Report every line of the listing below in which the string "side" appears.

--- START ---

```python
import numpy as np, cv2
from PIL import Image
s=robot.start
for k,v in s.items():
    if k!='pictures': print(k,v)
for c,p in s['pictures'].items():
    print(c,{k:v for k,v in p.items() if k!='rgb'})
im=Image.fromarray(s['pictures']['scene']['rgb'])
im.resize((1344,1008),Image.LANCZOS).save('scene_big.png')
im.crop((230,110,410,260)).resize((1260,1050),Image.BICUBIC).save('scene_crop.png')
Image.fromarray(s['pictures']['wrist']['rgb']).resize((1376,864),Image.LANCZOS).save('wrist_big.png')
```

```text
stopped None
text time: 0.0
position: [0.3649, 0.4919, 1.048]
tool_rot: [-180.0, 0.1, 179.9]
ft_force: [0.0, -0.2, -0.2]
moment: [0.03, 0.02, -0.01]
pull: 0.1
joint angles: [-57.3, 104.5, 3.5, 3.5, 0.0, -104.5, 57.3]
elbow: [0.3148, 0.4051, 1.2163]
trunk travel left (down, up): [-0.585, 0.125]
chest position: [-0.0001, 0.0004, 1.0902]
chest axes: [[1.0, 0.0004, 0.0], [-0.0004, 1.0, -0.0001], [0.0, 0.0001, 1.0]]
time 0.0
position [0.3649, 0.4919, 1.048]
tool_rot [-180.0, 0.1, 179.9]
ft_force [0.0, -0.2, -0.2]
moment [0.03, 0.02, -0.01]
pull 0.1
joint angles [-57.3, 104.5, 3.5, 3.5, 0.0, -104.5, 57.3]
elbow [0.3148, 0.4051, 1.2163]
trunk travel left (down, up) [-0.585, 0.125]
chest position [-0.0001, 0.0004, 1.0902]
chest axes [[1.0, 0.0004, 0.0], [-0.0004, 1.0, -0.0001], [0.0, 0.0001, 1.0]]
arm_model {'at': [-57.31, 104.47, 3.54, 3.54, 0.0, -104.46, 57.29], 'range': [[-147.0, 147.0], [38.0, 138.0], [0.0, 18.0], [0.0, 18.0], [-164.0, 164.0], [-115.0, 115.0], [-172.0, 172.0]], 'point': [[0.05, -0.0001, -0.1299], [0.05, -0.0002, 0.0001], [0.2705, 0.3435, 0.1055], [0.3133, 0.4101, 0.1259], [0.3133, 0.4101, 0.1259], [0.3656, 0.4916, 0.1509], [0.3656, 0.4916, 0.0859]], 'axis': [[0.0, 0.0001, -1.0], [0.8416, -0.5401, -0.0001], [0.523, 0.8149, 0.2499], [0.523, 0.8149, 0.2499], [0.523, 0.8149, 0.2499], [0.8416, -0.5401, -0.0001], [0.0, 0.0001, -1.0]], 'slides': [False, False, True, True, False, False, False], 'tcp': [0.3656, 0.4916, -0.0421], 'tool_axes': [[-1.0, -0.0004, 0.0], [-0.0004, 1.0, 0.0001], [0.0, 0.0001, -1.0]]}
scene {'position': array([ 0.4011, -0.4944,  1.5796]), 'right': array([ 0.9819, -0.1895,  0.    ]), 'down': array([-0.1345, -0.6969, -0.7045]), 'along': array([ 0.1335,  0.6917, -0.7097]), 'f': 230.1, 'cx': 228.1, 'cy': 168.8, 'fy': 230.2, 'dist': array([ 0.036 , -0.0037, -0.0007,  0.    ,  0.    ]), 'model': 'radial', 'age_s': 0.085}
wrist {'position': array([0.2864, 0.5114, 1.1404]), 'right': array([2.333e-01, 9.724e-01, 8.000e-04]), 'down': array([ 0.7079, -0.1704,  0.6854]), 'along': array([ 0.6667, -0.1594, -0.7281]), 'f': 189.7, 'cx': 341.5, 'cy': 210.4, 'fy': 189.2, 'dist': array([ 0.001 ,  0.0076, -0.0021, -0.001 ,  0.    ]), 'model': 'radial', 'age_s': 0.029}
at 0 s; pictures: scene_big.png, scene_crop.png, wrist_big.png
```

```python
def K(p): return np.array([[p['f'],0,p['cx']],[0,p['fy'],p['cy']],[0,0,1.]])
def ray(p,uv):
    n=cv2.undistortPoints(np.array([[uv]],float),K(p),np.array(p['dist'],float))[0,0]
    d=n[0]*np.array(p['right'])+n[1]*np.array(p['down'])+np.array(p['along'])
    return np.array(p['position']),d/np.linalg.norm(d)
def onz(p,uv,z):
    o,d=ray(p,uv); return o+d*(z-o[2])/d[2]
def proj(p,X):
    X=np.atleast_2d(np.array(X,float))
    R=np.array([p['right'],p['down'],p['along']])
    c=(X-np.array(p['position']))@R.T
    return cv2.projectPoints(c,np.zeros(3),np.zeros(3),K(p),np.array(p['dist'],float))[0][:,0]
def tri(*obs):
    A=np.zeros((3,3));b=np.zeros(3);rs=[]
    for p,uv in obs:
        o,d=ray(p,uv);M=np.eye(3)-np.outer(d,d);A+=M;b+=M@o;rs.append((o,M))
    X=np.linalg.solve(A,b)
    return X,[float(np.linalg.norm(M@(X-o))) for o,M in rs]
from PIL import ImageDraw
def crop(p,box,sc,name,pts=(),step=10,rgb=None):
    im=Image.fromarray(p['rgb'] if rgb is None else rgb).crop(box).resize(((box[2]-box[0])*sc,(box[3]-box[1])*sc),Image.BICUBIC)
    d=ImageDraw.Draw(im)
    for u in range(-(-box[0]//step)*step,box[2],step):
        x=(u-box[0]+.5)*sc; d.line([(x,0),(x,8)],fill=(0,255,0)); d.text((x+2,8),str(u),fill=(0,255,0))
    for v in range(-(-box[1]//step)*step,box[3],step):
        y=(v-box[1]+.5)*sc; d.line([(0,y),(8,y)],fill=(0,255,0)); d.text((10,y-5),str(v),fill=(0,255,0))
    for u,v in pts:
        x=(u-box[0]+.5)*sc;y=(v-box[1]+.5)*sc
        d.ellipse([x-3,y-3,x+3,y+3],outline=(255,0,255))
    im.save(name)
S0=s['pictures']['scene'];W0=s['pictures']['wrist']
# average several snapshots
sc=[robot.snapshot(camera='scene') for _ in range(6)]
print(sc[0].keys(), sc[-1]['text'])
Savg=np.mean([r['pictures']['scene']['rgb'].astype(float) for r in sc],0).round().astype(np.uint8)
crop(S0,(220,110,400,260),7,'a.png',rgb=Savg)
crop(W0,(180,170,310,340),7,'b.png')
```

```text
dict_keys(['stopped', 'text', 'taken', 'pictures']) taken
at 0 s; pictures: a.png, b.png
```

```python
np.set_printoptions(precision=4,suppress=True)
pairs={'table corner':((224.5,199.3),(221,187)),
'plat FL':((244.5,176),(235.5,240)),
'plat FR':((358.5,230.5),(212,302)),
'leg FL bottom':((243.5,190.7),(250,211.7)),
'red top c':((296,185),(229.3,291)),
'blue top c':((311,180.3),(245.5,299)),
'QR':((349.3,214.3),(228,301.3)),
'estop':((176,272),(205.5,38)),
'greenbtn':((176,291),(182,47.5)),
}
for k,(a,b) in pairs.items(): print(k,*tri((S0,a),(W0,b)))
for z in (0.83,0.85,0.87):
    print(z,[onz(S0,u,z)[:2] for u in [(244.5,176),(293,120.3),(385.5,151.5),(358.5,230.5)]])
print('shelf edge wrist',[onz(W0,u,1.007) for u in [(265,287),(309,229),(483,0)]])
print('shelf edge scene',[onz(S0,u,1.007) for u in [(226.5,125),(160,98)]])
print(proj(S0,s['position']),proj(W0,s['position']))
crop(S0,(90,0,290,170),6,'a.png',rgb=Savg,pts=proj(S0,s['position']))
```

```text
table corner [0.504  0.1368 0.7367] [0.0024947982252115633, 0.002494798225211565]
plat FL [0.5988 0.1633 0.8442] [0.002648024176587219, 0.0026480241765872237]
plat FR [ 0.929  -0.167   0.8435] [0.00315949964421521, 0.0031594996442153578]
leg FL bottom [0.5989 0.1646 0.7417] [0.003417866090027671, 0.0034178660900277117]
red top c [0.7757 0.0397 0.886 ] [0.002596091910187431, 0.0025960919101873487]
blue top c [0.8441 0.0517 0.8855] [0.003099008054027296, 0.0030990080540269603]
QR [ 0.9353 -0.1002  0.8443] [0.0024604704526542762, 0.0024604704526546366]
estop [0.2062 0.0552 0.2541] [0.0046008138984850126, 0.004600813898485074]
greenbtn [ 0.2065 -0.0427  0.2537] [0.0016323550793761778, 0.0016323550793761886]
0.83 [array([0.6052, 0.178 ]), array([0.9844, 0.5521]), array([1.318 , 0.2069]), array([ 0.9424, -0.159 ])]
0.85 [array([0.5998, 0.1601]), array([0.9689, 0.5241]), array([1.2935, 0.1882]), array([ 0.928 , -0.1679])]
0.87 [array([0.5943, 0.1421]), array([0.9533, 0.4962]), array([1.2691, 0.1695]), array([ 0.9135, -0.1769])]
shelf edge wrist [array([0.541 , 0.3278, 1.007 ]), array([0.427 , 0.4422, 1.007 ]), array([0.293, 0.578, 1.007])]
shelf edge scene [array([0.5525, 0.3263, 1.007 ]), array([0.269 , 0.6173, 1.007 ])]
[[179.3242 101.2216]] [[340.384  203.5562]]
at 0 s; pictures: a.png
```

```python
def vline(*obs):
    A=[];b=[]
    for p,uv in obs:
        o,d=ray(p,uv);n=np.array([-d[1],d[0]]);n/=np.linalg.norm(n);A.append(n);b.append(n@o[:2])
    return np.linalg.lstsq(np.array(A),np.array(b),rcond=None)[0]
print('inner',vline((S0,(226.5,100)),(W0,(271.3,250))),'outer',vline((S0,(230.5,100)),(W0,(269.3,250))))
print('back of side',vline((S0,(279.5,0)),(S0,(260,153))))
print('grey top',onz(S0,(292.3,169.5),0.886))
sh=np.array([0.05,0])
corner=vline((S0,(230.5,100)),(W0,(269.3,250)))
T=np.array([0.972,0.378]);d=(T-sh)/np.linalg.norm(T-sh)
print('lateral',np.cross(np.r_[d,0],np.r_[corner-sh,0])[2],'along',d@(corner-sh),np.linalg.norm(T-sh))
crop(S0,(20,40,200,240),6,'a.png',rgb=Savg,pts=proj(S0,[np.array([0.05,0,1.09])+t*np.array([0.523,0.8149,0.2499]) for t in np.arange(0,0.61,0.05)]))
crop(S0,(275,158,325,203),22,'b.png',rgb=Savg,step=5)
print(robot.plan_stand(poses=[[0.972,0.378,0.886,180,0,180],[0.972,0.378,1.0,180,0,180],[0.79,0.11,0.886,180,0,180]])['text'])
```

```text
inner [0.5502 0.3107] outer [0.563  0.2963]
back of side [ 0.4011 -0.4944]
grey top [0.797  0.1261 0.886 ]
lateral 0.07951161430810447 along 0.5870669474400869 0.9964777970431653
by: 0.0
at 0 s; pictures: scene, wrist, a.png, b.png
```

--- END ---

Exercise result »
print('back of side',vline((S0,(279.5,0)),(S0,(260,153))))
back of side [ 0.4011 -0.4944]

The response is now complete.